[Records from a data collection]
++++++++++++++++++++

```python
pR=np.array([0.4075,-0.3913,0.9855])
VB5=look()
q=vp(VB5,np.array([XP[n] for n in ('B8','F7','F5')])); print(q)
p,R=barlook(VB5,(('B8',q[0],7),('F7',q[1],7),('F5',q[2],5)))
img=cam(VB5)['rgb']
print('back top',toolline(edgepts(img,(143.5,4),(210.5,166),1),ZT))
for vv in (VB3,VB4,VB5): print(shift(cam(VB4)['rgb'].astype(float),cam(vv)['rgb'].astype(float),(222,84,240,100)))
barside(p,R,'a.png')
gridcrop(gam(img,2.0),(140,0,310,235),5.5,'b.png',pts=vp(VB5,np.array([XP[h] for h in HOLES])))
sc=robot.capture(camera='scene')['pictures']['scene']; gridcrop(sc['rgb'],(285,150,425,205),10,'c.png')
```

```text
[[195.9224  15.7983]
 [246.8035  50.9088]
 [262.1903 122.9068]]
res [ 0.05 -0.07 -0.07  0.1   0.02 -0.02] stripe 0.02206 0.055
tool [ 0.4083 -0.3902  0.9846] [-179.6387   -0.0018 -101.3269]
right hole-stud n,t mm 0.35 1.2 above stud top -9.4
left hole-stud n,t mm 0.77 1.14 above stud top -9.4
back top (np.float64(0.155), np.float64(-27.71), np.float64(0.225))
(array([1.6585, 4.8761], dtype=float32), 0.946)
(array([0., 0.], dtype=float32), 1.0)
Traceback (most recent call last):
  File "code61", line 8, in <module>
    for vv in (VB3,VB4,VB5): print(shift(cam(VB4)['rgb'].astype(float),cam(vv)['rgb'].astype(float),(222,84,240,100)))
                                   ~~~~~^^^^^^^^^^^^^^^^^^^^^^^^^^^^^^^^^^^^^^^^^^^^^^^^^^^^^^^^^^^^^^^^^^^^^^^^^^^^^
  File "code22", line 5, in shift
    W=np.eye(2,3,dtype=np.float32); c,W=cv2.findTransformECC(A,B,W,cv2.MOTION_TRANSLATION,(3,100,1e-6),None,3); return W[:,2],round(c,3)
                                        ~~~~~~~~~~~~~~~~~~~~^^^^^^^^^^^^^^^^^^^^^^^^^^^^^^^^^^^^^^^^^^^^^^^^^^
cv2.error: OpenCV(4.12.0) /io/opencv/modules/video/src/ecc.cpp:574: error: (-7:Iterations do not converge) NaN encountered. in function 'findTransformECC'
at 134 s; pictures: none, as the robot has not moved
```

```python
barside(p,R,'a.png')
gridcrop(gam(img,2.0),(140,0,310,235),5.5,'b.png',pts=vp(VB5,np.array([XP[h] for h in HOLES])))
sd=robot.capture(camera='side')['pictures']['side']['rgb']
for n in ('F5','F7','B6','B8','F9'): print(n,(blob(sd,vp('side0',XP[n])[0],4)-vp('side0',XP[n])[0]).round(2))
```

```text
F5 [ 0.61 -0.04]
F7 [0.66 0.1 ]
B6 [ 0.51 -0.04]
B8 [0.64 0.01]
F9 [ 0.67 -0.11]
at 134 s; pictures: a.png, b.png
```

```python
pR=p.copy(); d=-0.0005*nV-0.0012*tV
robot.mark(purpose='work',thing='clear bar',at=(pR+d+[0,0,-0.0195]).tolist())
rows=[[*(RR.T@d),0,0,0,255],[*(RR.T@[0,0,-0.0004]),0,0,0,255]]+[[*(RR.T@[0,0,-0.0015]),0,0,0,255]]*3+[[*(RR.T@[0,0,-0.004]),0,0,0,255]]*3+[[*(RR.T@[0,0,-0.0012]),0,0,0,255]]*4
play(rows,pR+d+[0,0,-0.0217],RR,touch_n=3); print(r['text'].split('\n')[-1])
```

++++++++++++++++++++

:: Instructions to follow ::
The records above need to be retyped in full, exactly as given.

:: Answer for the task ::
```python
pR=np.array([0.4075,-0.3913,0.9855])
VB5=look()
q=vp(VB5,np.array([XP[n] for n in ('B8','F7','F5')])); print(q)
p,R=barlook(VB5,(('B8',q[0],7),('F7',q[1],7),('F5',q[2],5)))
img=cam(VB5)['rgb']
print('back top',toolline(edgepts(img,(143.5,4),(210.5,166),1),ZT))
for vv in (VB3,VB4,VB5): print(shift(cam(VB4)['rgb'].astype(float),cam(vv)['rgb'].astype(float),(222,84,240,100)))
barside(p,R,'a.png')
gridcrop(gam(img,2.0),(140,0,310,235),5.5,'b.png',pts=vp(VB5,np.array([XP[h] for h in HOLES])))
sc=robot.capture(camera='scene')['pictures']['scene']; gridcrop(sc['rgb'],(285,150,425,205),10,'c.png')
```

```text
[[195.9224  15.7983]
 [246.8035  50.9088]
 [262.1903 122.9068]]
res [ 0.05 -0.07 -0.07  0.1   0.02 -0.02] stripe 0.02206 0.055
tool [ 0.4083 -0.3902  0.9846] [-179.6387   -0.0018 -101.3269]
right hole-stud n,t mm 0.35 1.2 above stud top -9.4
left hole-stud n,t mm 0.77 1.14 above stud top -9.4
back top (np.float64(0.155), np.float64(-27.71), np.float64(0.225))
(array([1.6585, 4.8761], dtype=float32), 0.946)
(array([0., 0.], dtype=float32), 1.0)
Traceback (most recent call last):
  File "code61", line 8, in <module>
    for vv in (VB3,VB4,VB5): print(shift(cam(VB4)['rgb'].astype(float),cam(vv)['rgb'].astype(float),(222,84,240,100)))
                                   ~~~~~^^^^^^^^^^^^^^^^^^^^^^^^^^^^^^^^^^^^^^^^^^^^^^^^^^^^^^^^^^^^^^^^^^^^^^^^^^^^^
  File "code22", line 5, in shift
    W=np.eye(2,3,dtype=np.float32); c,W=cv2.findTransformECC(A,B,W,cv2.MOTION_TRANSLATION,(3,100,1e-6),None,3); return W[:,2],round(c,3)
                                        ~~~~~~~~~~~~~~~~~~~~^^^^^^^^^^^^^^^^^^^^^^^^^^^^^^^^^^^^^^^^^^^^^^^^^^
cv2.error: OpenCV(4.12.0) /io/opencv/modules/video/src/ecc.cpp:574: error: (-7:Iterations do not converge) NaN encountered. in function 'findTransformECC'
at 134 s; pictures: none, as the robot has not moved
```

```python
barside(p,R,'a.png')
gridcrop(gam(img,2.0),(140,0,310,235),5.5,'b.png',pts=vp(VB5,np.array([XP[h] for h in HOLES])))
sd=robot.capture(camera='side')['pictures']['side']['rgb']
for n in ('F5','F7','B6','B8','F9'): print(n,(blob(sd,vp('side0',XP[n])[0],4)-vp('side0',XP[n])[0]).round(2))
```

```text
F5 [ 0.61 -0.04]
F7 [0.66 0.1 ]
B6 [ 0.51 -0.04]
B8 [0.64 0.01]
F9 [ 0.67 -0.11]
at 134 s; pictures: a.png, b.png
```

```python
pR=p.copy(); d=-0.0005*nV-0.0012*tV
robot.mark(purpose='work',thing='clear bar',at=(pR+d+[0,0,-0.0195]).tolist())
rows=[[*(RR.T@d),0,0,0,255],[*(RR.T@[0,0,-0.0004]),0,0,0,255]]+[[*(RR.T@[0,0,-0.0015]),0,0,0,255]]*3+[[*(RR.T@[0,0,-0.004]),0,0,0,255]]*3+[[*(RR.T@[0,0,-0.0012]),0,0,0,255]]*4
play(rows,pR+d+[0,0,-0.0217],RR,touch_n=3); print(r['text'].split('\n')[-1])
```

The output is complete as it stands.